Less than two months after Amazon.com Inc. chief technology officer Werner Vogels revealed plans to bring its public cloud into Canada, the expansion has become official.
The company on Wednesday launched a new data center cluster in Montreal that consists of two separate campuses located a safe distance apart. As Amazon detailed in its announcement, the idea is to minimize the risk of a localized event such as a power outage knocking both sites offline and thus causing a nation-wide service interruption. It’s the same model that the provider has taken with its other cloud facilities down in the U.S. and elsewhere.

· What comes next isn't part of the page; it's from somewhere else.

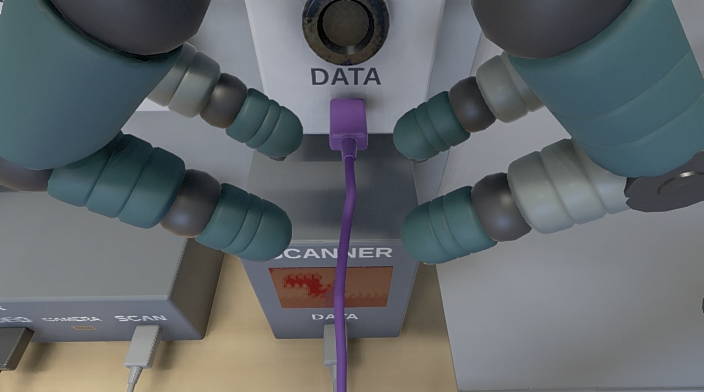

At the same time, there is often a great deal of variety between Amazon data centers that is influenced by factors such as the local weather and power availability. The company boasts that the two new Montreal campuses, which it refers to as Availability Zones, run on an electricity grid that is supported almost entirely by hydropower. Amazon has committed to switch half of its global infrastructure to sustainable energy sources by the end of 2017.
In the more immediate future, the new data center cluster will let its tens of thousands of Canadian companies to keep their applications closer to home. Local customers previously had to run their workloads in Amazon’s U.S. facilities and wait for every request to travel across the border.
The improved access speeds that this week’s expansion will enable should help the provider better court companies with latency-sensitive workloads such as analytics applications. Plus, Amazon is now also in a better position to target the Canadian financial sector and other regulated industries where firms are prohibited from moving certain data to foreign jurisdictions. The National Bank of Canada, British Columbia Hydro and International Civil Aviation Organization are three of the customers that stand to benefit on this front.
Amazon is pursuing an aggressive expansion roadmap in a bid to bring the benefits of local cloud infrastructure to more regions. The company said that it intends to launch seven new data center campuses in the U.K., France and China over the coming months as part of the effort.
Its competitors are working just as hard to keep up. Google has committed to adding more than 10 new cloud facilities through 2018, while Microsoft Corp. recently expanded its Azure infrastructure-as-a-service platform to the U.K. IBM Corp. followed suit two months later by launching a cloud data center of its own in the strategically located English town of Fareham.